Sebaliknya, tekanan jual paling berat dialami oleh saham-saham berkapitalisasi pasar besar atau blue chip serta emiten yang baru saja mengalami kenaikan harga signifikan. Sektor perbankan dan tambang menjadi sasaran utama pelepasan aset.

PT Bank Mandiri Tbk (BMRI) menempati posisi teratas daftar jual dengan nilai net sell mencapai Rp334,71 miliar. Di sektor tambang, PT Bumi Resources Tbk (BUMI) dilepas asing sebesar Rp135,36 miliar, disusul PT Dian Swastatika Sentosa Tbk (DSSA) senilai Rp115,86 miliar.

Emiten besar lainnya yang masuk dalam daftar jual adalah PT Barito Pacific Tbk (BRPT) sebesar Rp89,83 miliar dan PT Bank Rakyat Indonesia Tbk (BBRI) Rp59,95 miliar. Kemudian PT Chandra Asri Pacific Tbk (TPIA) mencatat aksi jual senilai Rp41,93 miliar.

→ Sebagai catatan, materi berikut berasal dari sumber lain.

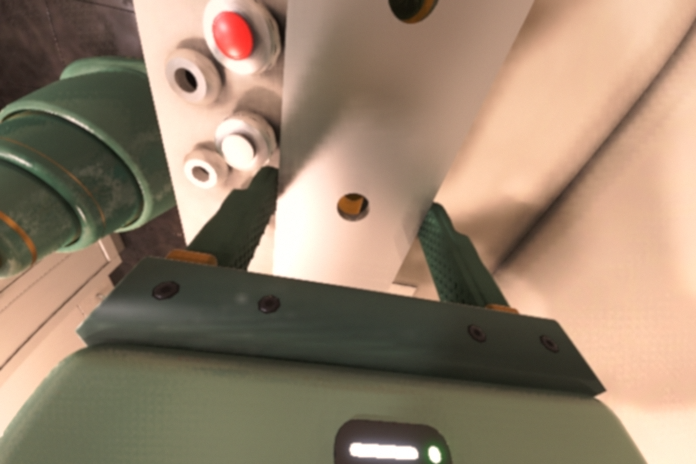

Melengkapi daftar tersebut, PT Kalbe Farma Tbk (KLBF) dilepas Rp38,86 miliar dan PT Petrindo Jaya Kreasi Tbk (CUAN) Rp38,56 miliar. Terakhir, PT Timah Tbk (TINS) mencatat net sell Rp33,98 miliar serta PT Amman Mineral Internasional Tbk (AMMN) senilai Rp30,93 miliar.

Ujian Kepercayaan Investor di Indeks MSCI

Ketegangan di lantai bursa saat ini bersumber dari agenda pengumuman rebalancing MSCI Mei 2026. Indeks ini merupakan acuan utama bagi manajer investasi global dalam menyusun portofolio mereka secara otomatis.

Perubahan bobot, masuknya saham baru, atau keluarnya emiten dari indeks ini biasanya memicu aliran dana masuk maupun keluar dalam skala besar. Konteks pasar kali ini menjadi lebih sensitif bagi para pelaku industri keuangan.

Sentimen ini diperkuat oleh langkah MSCI pada April 2026 yang sempat membekukan rebalancing saham-saham Indonesia. Keputusan tidak biasa tersebut sempat memicu ketidakpastian dan keraguan di pasar domestik.

Oleh sebab itu, tinjauan rutin yang dilakukan empat kali setahun ini menjadi momentum pembuktian. Hasilnya akan menunjukkan apakah kepercayaan asing terhadap pasar modal Indonesia masih solid atau justru melandai.